Wednesday, May 19, 2010

The Sparkly Unicorn

When I was 19, I thought that was THE YEAR I was going to first have sex. After spending my first year of college five feet off the ground in what I lovingly dubbed "My Loft of Chastity," I fought vigilantly with my parents to keep my next twin bed rooted firmly to the ground. However, the need to make the most of the dorm room trumped my desire that I would finally hump my way into the world of The Nasty.

I was so confident that it would finally happen, I remember excitedly crowing about it to my friends, even discussing it with my current best guy friend (who also happened to be someone I had been crushing on hardcore for the past three years, and would continue to do so for another three). However, unlike my girl friends with their congratulatory squeals punctured with bursts of advice, Cedric’s voice was full of concern, “Okay, Sparkly Unicorn, that’s great but… “

But? What do you mean “but”? Did we or did we not flip through “The Guide to Getting It On” together on the floor of my room this past summer? You had no issue in detailing your sexcapades to me. How is there a “but” in this situation?

He took a deep breath and continued, “But make sure it’s with someone you care about, okay?”

“Yeah, sure, uh-huh, gah, must fly, bye!” I snapped my phone shut. All breezy like, of course. I mean, obviously I’ll get it on with someone I care about. No problem.

Oh, how I was mistaken. About finding someone I’d care about and, consequently, leaving virginity behind me along with my teen years. Sufficing to say, the Loft of Chastity became such a fixture in my room, I didn’t even bother trying to figure out if I could make my room “work” without it my final year of college.

I am six days away from turning twenty-three. Nearly four years after my declaration of sexual intent, I still remain a virgin. I don’t view sex as a sin, I don’t have some phallus phobia, nor am I “waiting” for my future husband to come along and show me how to bump and grind in style. I am simply a girl who hasn’t managed to find a decent enough guy to try to have a little bit of fun.
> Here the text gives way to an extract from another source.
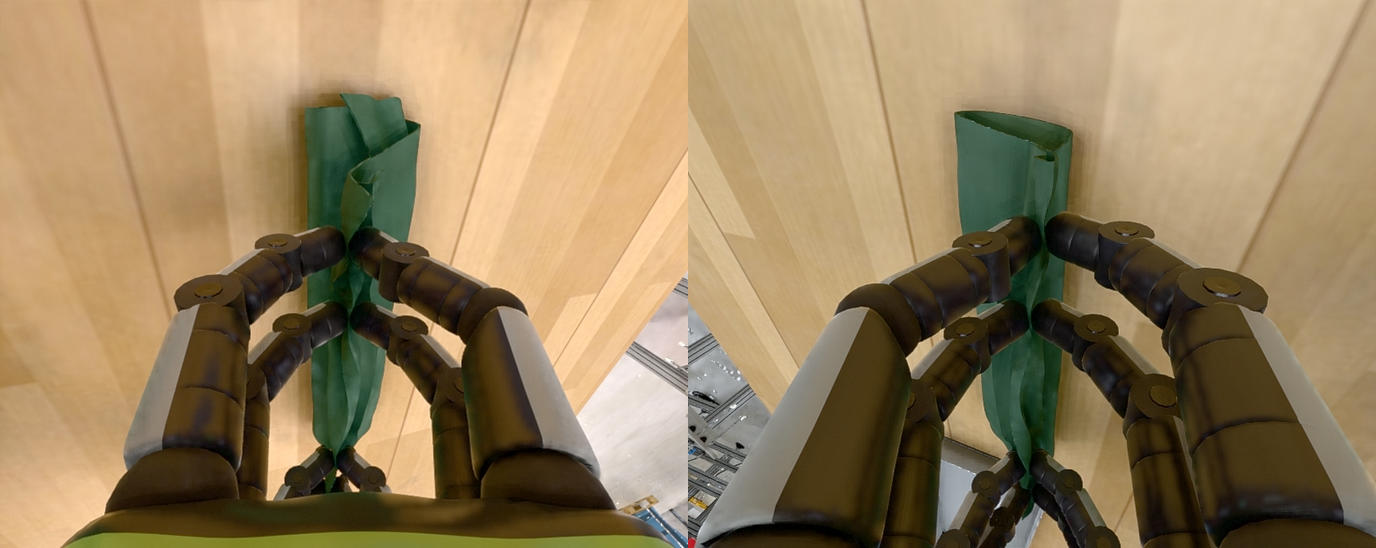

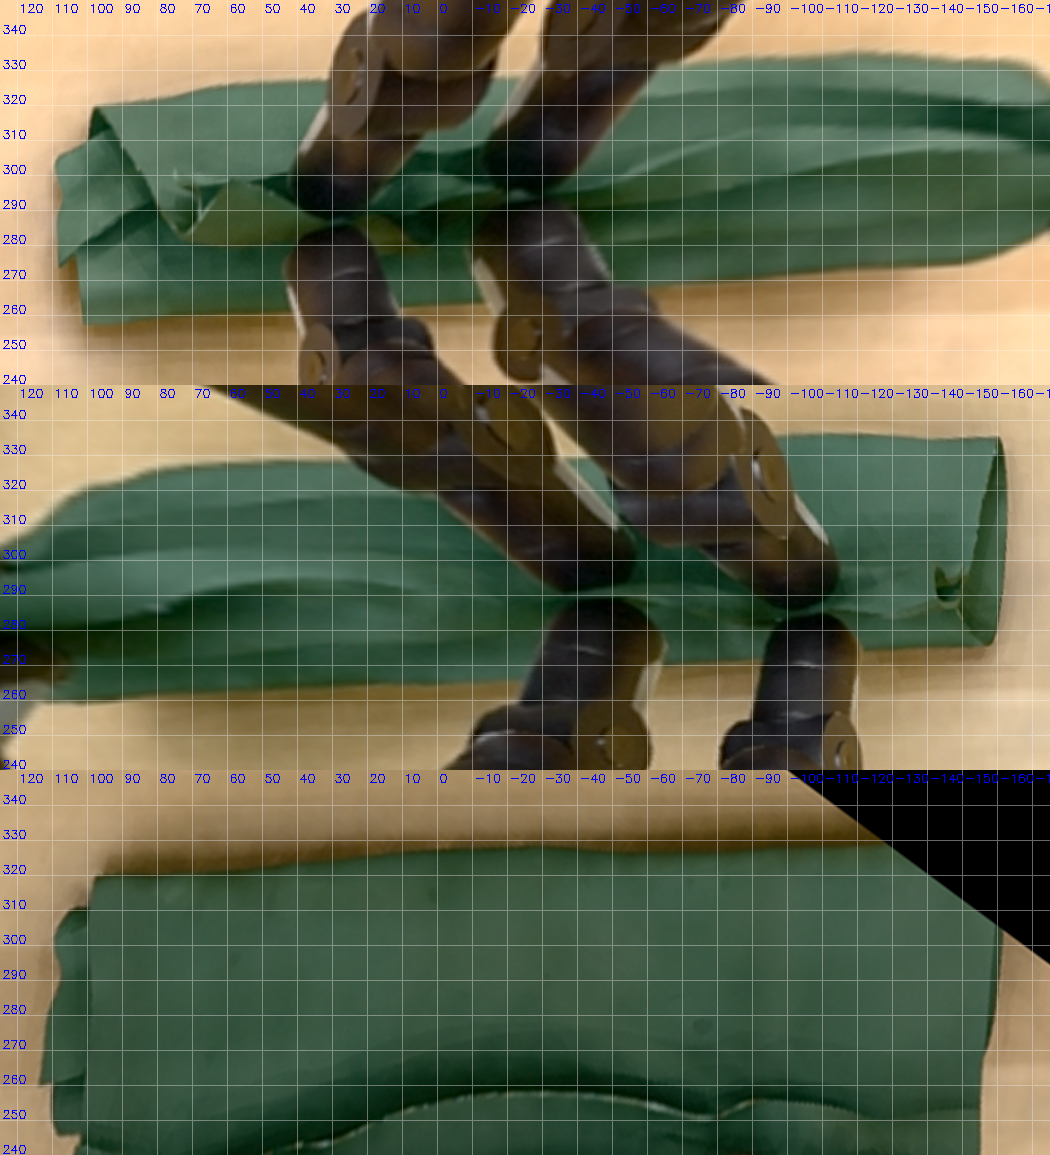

I could deplore my… “situation.” However, I choose to not only embrace it, but to find the humor in it. While reading Meg Cabot’s Forever Princess, Mia writes, “Life's not easy for unicorns, you know. We're a dying breed." Laughing, I immediately applied it to my own sexual status and, since unicorns are mythical creatures with a touch of magical sparkle and I’m a (huge) fan of sparkle, I added “sparkly” to the front of it. Thus, instead of a virgin, I became a Sparkly Unicorn.

I read a number of blogs about sex as sex is everywhere and I am, naturally, interested in it. However, although there are multitudes of sites detailing on how to give the best blowjob, rating lubes, and just what exactly you should do with your tongue, virginity is not a common topic. When it is discussed, it’s carries an extremely negative connotation. You are “burdened” with it and, when you decide it’s the right time to say farewell to your lack of experience, the popular opinion is to attack the girl with slams of “slut!” and “ho!” So, we’re faced with a paradox: we’re encouraged to have sex but also shamed.

As I said before, I am a virgin due to the fact I have not met a guy I respect, trust, and like enough to give it a go. Which means I could abandon the herd as soon as this month or maybe even never (oh, blasted barnacle, I hope not). Still, as long as I remain a virgin, I want to keep this blog for three reasons:

(1) Dispel the virginity is SACRED topic and, as a result, unsuitable for conversation;

(2) Let others (virgins or those gettin’ lucky) know that there’s at least one person out here who thinks that being a Sparkly Unicorn really isn’t that big of a deal; and

(3) Demonstrate the hilarity of it all. I like to enjoy life and keep it light, after all.

As Mia moaned, life isn’t easy for a unicorn. It can be frustrating, horrible, and even mortifying at times. But we will leave the herd one day/night and this particular Sparkly Unicorn plans on embracing her role in the herd until she departs.